The relevant provisions of s 7 of the Act reads:
"7. Permitted purpose for incorporation.
(1) A Labuan company may be incorporated for any lawful purpose and, subject to any other written laws on financial services applicable to Labuan, shall carry out business only in, from or through Labuan.
(2) Subject to subsection (3), a Labuan company may carry on a business with a resident.
...
...
(5) Where a Labuan company carries on a business with a resident, the Labuan company shall notify the Authority of any transactions between the Labuan company and the resident within ten working days of such transactions.
(6) Notwithstanding subsection (5), a Labuan company is not required to notify the Authority of transactions between the Labuan company and the resident where:
(a) the Labuan company carries on any licensed activity with a resident under the Labuan Financial Services And Securities Act 2010 or the Labuan Islamic Financial Services and Securities Act 2010."
Judgment Of The High Court
[7] The learned HCJ held that the Guidelines are not inconsistent with s 7(6) of the Act or any other Labuan laws because the said s 7 is a general provision on a Labuan company's limitation when carrying out business with a resident and not specifically with a Labuan company with a leasing licence.
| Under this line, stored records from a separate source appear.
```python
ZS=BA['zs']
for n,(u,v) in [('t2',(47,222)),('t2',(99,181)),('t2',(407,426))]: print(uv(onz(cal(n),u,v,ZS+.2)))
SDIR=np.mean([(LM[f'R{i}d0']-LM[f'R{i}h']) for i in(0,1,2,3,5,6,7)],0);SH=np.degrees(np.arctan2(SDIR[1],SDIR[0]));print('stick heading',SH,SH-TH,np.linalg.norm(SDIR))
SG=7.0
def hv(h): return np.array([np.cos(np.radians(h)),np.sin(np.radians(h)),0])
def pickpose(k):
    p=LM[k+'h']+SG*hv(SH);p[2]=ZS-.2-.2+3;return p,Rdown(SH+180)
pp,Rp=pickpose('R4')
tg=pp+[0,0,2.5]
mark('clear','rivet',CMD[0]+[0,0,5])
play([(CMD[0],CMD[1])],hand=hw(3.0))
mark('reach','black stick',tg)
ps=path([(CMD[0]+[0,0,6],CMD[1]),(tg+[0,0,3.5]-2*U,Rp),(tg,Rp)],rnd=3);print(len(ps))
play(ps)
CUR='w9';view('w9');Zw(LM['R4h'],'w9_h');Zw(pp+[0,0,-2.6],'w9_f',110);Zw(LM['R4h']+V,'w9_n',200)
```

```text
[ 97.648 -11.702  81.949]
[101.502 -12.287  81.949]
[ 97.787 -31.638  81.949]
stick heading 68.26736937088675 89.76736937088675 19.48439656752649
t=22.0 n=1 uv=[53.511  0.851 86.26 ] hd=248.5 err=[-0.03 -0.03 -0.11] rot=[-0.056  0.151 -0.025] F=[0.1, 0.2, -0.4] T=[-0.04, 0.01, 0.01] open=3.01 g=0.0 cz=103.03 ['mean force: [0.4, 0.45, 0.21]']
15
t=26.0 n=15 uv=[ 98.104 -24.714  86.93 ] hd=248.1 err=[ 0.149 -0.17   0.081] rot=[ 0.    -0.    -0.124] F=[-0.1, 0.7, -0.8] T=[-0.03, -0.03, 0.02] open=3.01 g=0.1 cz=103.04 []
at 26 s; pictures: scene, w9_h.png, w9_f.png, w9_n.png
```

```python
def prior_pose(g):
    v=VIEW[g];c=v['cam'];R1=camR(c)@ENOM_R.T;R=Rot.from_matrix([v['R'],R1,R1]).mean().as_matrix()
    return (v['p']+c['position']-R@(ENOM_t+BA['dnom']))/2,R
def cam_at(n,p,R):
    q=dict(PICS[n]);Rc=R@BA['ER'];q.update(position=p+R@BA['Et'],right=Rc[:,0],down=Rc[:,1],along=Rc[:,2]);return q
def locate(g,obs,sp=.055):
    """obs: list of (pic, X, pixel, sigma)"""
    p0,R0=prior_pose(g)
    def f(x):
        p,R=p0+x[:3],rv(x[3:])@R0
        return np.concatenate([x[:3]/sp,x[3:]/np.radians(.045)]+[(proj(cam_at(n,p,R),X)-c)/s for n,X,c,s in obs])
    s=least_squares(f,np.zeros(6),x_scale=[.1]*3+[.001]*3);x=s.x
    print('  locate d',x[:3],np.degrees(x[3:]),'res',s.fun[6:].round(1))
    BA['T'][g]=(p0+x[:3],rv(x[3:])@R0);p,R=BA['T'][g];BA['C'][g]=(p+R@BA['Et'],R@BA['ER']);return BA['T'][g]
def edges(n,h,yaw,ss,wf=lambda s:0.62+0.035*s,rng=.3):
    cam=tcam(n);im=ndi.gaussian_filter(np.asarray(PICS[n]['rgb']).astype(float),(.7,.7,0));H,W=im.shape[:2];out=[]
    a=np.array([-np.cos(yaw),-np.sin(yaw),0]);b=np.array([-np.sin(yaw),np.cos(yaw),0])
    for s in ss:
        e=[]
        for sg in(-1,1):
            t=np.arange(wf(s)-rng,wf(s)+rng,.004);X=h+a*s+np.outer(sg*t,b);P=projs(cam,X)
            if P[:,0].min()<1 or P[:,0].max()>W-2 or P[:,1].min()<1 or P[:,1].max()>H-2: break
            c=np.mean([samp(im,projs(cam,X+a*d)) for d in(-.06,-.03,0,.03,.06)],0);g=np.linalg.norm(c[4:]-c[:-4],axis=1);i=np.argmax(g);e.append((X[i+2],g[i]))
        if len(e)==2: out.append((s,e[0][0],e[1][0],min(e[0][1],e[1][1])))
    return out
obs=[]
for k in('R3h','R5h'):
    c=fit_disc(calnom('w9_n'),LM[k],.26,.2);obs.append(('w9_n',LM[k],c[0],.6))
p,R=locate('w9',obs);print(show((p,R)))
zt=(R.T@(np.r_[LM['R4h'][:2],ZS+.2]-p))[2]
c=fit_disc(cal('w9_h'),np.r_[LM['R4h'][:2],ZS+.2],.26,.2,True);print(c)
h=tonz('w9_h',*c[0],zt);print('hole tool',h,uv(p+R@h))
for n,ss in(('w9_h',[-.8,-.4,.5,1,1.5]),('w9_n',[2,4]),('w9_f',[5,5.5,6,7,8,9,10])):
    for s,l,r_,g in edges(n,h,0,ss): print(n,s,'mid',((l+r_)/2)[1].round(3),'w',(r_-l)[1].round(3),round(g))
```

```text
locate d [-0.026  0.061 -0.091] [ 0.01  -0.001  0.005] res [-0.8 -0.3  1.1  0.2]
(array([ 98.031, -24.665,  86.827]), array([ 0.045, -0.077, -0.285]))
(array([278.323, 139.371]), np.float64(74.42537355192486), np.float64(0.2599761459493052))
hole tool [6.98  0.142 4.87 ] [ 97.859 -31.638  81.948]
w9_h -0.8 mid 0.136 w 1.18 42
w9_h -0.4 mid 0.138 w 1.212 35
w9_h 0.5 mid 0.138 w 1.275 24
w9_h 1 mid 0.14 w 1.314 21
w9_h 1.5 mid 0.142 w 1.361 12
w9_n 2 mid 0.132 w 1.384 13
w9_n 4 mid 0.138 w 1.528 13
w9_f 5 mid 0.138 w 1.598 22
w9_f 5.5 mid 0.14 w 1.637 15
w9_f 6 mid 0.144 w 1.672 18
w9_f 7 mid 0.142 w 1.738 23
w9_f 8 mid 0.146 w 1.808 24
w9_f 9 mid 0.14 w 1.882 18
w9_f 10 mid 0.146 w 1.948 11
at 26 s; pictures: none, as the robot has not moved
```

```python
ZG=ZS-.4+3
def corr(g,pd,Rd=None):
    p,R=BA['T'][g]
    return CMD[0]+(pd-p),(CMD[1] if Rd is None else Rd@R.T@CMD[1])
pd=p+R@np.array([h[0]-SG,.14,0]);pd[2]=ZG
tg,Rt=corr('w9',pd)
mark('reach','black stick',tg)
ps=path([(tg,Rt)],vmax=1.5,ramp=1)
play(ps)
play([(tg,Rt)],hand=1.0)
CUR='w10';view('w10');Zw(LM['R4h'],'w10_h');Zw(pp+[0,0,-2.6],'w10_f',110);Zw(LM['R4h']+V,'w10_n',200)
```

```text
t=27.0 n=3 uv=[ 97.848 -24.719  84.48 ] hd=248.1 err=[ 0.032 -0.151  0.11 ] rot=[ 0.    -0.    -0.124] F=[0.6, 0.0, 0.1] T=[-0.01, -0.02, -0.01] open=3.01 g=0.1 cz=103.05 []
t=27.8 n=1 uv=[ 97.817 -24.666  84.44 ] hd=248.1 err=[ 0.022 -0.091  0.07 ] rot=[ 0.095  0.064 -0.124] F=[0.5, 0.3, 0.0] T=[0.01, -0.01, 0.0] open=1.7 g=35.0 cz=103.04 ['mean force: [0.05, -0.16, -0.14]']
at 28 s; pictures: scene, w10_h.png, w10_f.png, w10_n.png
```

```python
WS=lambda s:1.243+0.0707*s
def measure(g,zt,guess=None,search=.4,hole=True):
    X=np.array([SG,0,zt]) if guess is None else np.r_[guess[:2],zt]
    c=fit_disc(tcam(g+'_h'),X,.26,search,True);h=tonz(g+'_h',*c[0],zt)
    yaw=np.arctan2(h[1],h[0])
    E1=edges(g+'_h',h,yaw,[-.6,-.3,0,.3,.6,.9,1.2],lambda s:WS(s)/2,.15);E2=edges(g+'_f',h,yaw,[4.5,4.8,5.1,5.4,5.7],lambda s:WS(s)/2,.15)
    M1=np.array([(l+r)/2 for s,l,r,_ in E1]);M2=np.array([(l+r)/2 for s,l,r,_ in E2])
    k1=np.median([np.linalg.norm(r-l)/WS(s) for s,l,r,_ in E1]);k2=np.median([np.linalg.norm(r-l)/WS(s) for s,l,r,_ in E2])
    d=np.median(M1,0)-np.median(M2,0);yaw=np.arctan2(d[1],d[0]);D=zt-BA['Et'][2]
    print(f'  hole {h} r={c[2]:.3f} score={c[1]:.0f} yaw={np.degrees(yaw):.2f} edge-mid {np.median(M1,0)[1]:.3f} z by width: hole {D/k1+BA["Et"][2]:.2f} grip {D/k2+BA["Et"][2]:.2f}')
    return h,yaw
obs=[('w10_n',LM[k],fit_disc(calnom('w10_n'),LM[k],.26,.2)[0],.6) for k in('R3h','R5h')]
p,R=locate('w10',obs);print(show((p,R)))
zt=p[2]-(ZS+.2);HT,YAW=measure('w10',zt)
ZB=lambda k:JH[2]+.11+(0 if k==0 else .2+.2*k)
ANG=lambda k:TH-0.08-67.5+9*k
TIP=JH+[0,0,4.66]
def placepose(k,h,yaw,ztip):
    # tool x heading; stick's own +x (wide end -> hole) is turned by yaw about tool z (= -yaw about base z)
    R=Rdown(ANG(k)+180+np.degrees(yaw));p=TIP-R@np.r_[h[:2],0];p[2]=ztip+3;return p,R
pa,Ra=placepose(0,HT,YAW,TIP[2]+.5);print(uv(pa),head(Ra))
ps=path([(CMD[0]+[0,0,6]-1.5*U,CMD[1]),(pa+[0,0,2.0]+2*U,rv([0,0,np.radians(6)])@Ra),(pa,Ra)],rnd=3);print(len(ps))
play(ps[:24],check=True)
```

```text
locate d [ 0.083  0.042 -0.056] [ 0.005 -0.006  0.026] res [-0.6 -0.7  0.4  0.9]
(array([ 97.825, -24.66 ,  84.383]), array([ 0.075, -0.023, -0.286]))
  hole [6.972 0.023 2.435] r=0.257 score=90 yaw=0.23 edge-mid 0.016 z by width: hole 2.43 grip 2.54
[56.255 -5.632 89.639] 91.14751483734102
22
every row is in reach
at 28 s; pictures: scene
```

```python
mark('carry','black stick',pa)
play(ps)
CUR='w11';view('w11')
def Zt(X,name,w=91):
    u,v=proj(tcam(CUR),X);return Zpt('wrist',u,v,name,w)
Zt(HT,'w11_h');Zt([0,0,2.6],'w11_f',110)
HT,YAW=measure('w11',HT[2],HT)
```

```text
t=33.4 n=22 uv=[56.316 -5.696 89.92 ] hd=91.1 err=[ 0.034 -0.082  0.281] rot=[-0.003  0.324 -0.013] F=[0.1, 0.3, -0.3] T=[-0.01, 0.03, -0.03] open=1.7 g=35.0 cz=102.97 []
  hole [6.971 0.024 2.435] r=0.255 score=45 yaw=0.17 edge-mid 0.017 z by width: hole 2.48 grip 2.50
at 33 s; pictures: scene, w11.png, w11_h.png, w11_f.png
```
On the other hand, the LFSS Regulations specifically deals with collection of fees by the respondent as authorised by s 189 of the Financial Services and Securities Act upon approval of a leasing transaction and a subsequent one.
[8] His Lordship further held that the Guidelines have the force of law unless they contradict the primary legislation for the reason that the respondent has been empowered to enforce all the Labuan Acts as enumerated earlier and was given the power to issue guidelines "to clarify any provision" of the said Labuan Acts or "any other matters relating to Labuan financial services". The requirement to obtain its approval for a subsequent leasing transaction falls squarely within that authority of the respondent. It stands to reason, said His Lordship that a regulatory authority that is statutorily empowered by Parliament should be allowed to issue guidelines and collect fees and furthermore, the appellant had accepted the leasing licence with conditions, one of which is compliance with the Guidelines and the Regulations. Therefore, said His Lordship, it cannot seek relief to overturn the conditions stated in the licence.
[9] Lastly, the learned HCJ held that the respondent's refusal to grant retrospective approval was not an unreasonable exercise of administrative power as held in Associated Provincial Pictures Houses Ltd v. Wednesbury Corporation [1948] 1 KB 223 considering that the appellant had inordinately delayed seeking that approval by about 20 months and there had been earlier rejections of the retrospective approval sought by the appellant vide the respondent's letter dated 6 May 2014 and 16 December 2014.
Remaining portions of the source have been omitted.